Word on the pavement is that I run the wrong way. I suppose I should have realized that when I felt stabbing pains in my shins that basically felt like my bone is being cut down the middle. I bought these ridiculous wrap things that really do nothing, but I continue to wear them because they keep my calves warm. 
I'm supposed to be in training for a half marathon in February but I'm not really sure how that's all going to work out considering I have to completely change my form. I went running with Ian today and he attempted to change my body. I've never felt so ridiculous in my life. Hips forward, shoulders back, point your toes, and bend your knees. What am I, a gazelle?

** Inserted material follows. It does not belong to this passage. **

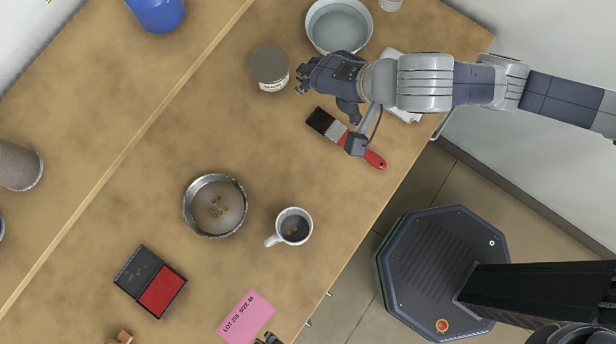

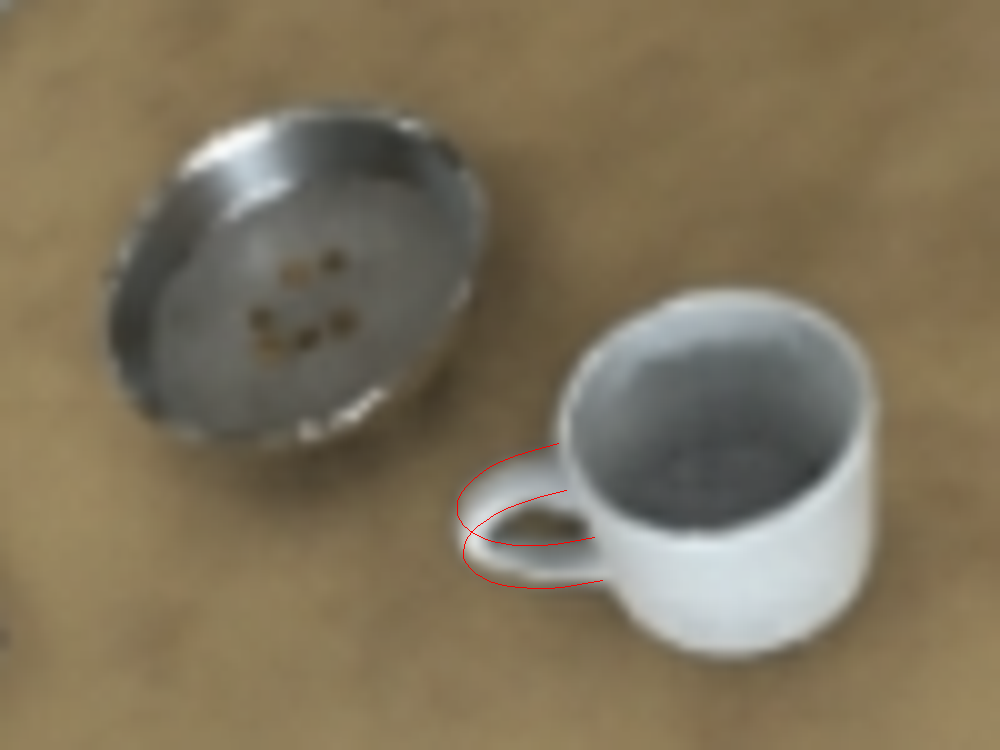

In addition to the extra spandex, I also have to ice bath my legs. But instead of filling a tub of ice, my mom came up with the ridiculous idea of putting my legs in our pond instead. So yesterday after my run I sat outside for 20 minutes in 30 degree weather with my legs in water so cold I had to break the ice with my foot before soaking them. I don't think I've ever experienced anything so painful nor ridiculously embarrassing...especially because my dad's best friend pulled up in the middle of my little dip, nothing like trying to explain that one.
And now I have to go to the dentist. I love wrapping up my day with a guy with a serious case of curling nose hair poking his fingers around my mouth telling me I eat too much candy and I should wear my retainers more often.